Emmanuel Auger est également à l’origine du projet. À ce sujet, il nous raconte :

« Je me suis dit un jour, il y a quelqu’un qui va prendre le sujet et qui va faire un film et on va dire Michel, on sait bien, il a copié. C’est toujours ça, si tu arrives le deuxième, ils vont dire tu as été influencé, tu n’as pas eu l’idée originale de ça et le scénario, il est très puissant. On avait commencé à regarder Burn out avant Bumbrush, mais là Bumbrush a tellement pris d’ampleur dans l’univers de Michel qu’il avait décidé de mettre ça de côté. On est revenus après, quand on a eu fini, puis j’ai dit Michel, il faut le faire là. C’est le moment ou jamais! »

On sent également cette urgence à tourner dans ce film. Tout a été tourné avec peu de moyens et dès les premières images, on aurait tendance à croire que nous nous trouvons devant un film amateur et pourtant, ce n’est pas le cas. Il y a une espèce de laideur omniprésente dans Burn out, tant au niveau de l’image, que de la typographie, mais le tout sert le propos. À ce sujet, Jetté s’explique.

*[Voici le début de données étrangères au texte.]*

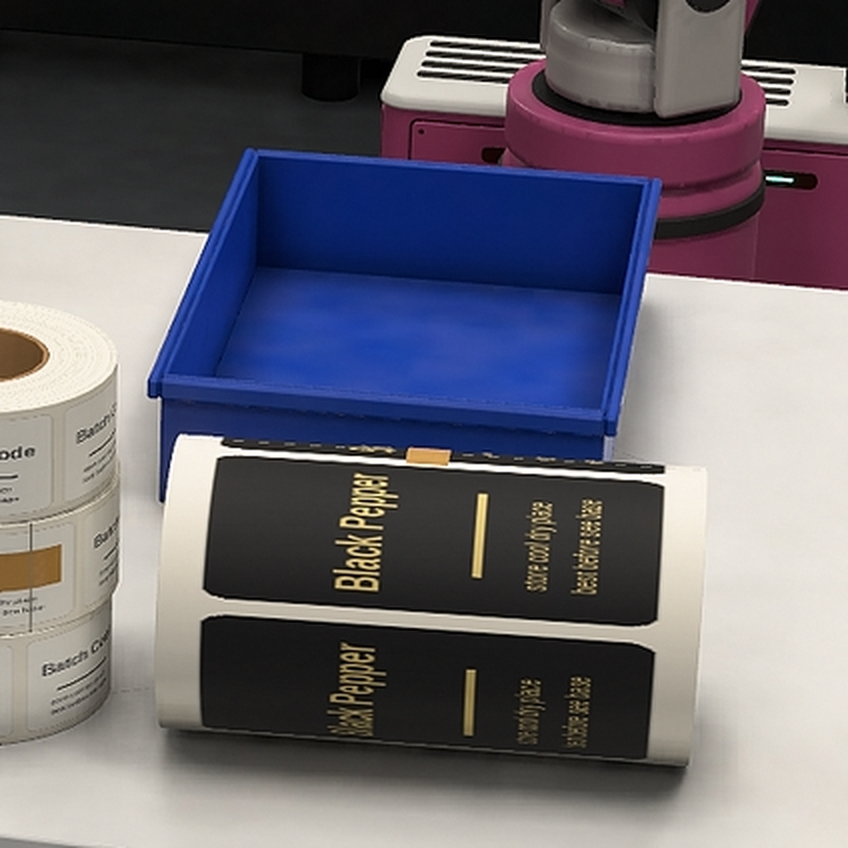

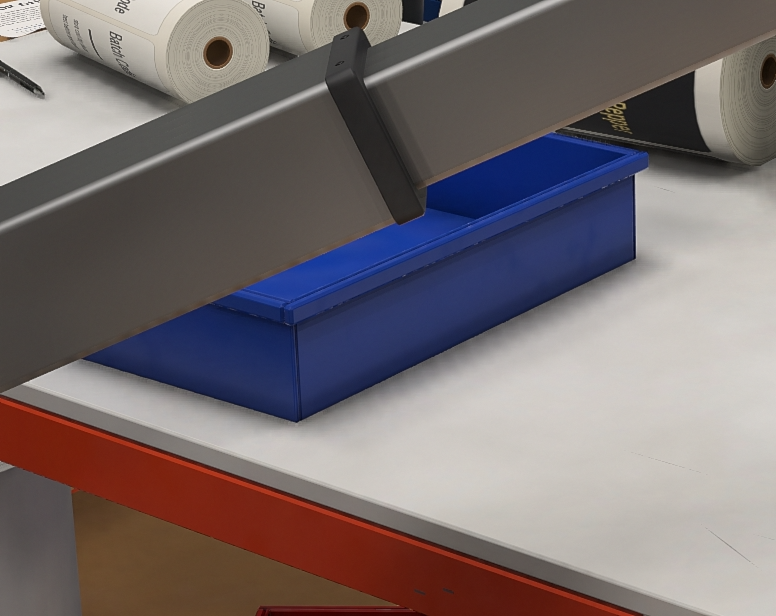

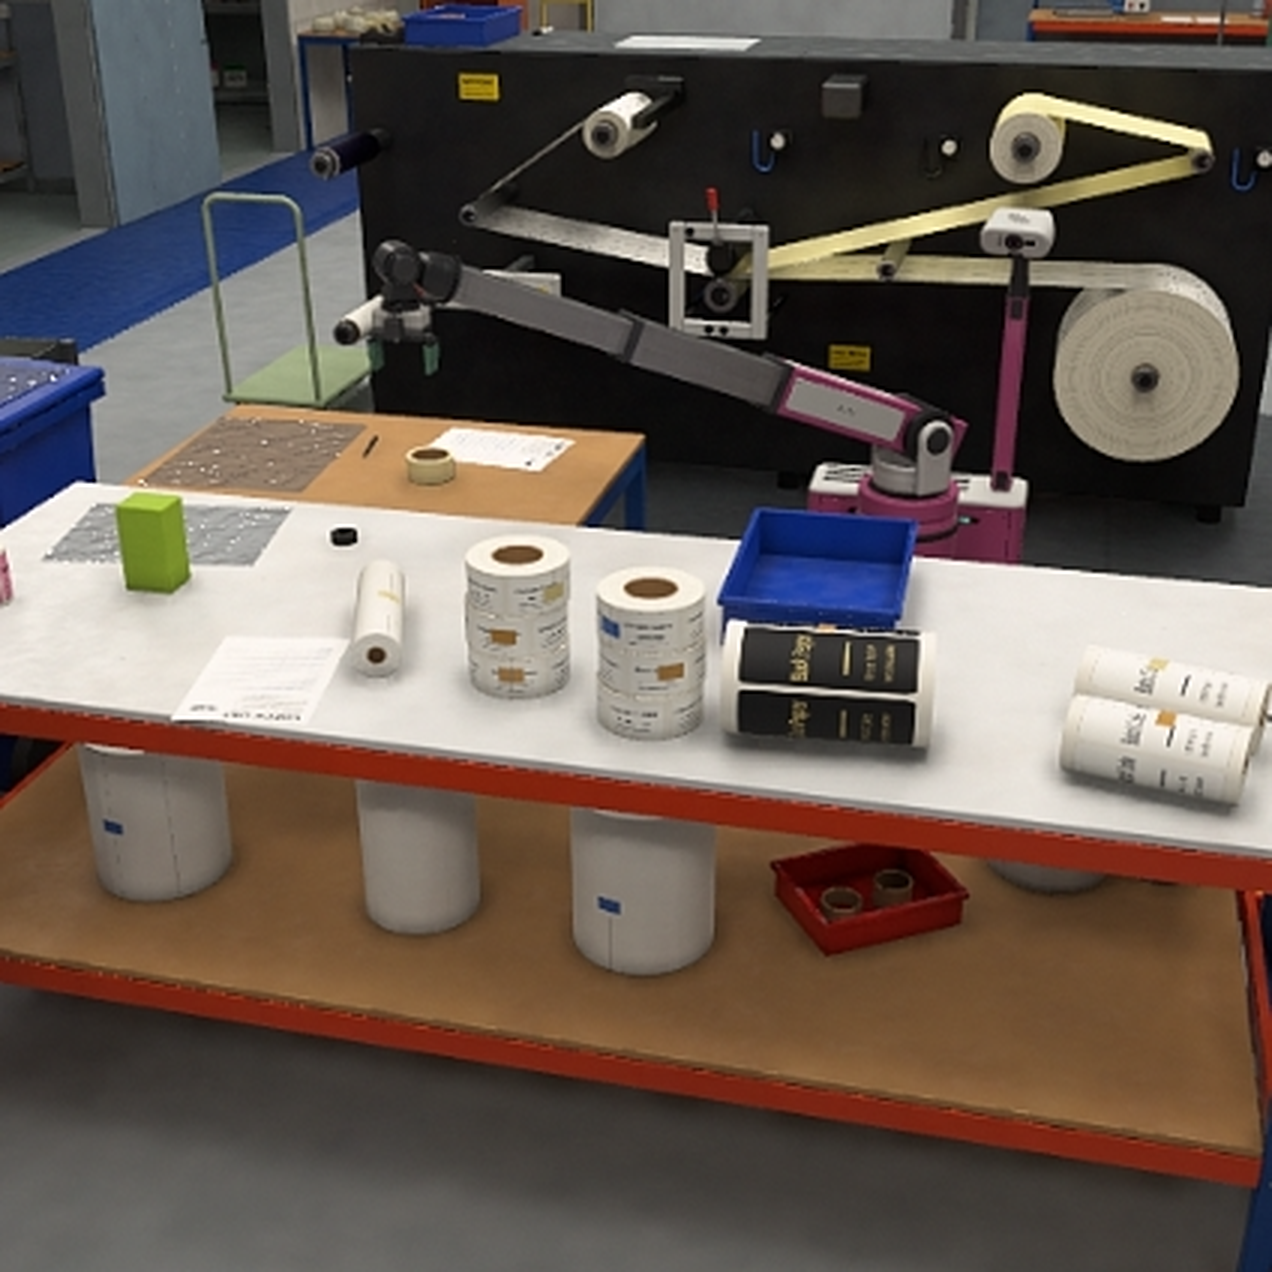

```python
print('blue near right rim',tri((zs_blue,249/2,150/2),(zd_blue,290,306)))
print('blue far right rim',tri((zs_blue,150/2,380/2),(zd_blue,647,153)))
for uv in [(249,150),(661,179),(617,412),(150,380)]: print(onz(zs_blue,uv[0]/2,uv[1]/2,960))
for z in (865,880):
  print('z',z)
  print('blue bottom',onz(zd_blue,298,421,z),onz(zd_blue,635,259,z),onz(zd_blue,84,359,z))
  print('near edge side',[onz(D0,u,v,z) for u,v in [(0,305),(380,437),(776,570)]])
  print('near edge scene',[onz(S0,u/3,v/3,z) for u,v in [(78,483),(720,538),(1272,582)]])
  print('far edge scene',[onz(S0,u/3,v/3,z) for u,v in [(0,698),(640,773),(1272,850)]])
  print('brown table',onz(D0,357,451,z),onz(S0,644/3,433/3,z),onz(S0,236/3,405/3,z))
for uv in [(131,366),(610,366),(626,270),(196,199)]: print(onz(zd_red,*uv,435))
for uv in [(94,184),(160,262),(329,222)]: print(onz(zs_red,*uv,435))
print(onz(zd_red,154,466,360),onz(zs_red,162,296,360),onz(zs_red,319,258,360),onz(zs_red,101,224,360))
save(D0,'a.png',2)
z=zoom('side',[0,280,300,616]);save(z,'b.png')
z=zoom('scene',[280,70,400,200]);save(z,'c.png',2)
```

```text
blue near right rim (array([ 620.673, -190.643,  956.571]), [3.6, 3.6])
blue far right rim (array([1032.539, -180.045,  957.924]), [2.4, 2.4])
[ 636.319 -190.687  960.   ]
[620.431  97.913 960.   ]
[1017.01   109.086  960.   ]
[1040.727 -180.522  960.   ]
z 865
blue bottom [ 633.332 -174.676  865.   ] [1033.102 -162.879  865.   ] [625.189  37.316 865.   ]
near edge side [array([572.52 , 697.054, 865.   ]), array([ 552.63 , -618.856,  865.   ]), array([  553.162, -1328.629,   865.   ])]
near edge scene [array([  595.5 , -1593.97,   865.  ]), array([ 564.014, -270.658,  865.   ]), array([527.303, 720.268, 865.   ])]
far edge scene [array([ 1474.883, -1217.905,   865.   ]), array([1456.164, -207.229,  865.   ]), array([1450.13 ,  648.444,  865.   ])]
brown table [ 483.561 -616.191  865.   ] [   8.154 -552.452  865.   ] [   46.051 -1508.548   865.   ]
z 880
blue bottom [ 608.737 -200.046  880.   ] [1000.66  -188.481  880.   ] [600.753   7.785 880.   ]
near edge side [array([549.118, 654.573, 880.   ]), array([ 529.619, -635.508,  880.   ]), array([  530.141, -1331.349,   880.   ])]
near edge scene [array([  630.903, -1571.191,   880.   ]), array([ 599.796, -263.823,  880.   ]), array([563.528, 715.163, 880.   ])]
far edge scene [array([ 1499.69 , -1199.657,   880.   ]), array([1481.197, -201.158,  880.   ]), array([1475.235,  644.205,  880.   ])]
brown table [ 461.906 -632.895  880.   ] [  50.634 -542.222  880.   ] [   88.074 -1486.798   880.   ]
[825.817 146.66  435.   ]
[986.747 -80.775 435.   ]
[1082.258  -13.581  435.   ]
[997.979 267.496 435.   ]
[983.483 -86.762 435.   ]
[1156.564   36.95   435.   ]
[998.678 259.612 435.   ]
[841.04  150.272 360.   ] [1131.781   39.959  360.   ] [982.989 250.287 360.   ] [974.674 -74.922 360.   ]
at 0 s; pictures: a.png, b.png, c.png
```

« Dès le départ, j’ai annoncé aux comédiens, c’est un film très proche de Dogma. Alors pas d’éclairage ou l’éclairage ambiant et on s’adapte à l’éclairage. On accentuait les travers d’éclairage, alors ça donnait un univers vraiment plus glauque, plus dur et c’était voulu. Et ça c’est un point fondamental dans le traitement, c’est-à-dire qu’au lieu de se battre contre notre environnement cinématographique, on s’est dit c’est lui qui va nous guider dans la création. On s’est dit, comment est-ce qu’on peut arriver à utiliser l’éclairage affreux, pour que l’affreux devienne partie intégrante du narratif visuel. On a travaillé dans des contextes difficiles. Je considère qu’il y a une espèce de conformisme qui s’est installé au niveau cinématographique. On a toujours cette étrange impression de série en série, de film en film, à part des fois quelques perles ou quelques ovnis qui apparaissent, que les histoires se racontent un peu de la même façon. On a l’impression de voir à peu près la même dynamique narrative, alors que moi je pense qu’il est vraiment temps en termes d’objet social de brasser la cage. »

Avis aux cinéphiles, c’est le genre de film que vous aimerez ou que vous détesterez. C’est un film d’auteur, dans tout ce qu’il y a de plus classique, dans tout ce qu’il y a de plus artistique et étrange à la fois. À certains moments, nous avons l’impression d’être dans Inland Empire, de David Lynch. Comme les petites productions, ce fut tout un travail pour mener à terme le projet et c’est grâce entre autres à Paul Dion, acteur et ami de Michel Jetté, ainsi que la productrice, monteuse et preneuse de son, Louise Sabourin. Le film a pris presque cinq ans à produire et Jetté termine cet entretien en nous avouant que lui aussi a presque fait un burn-out!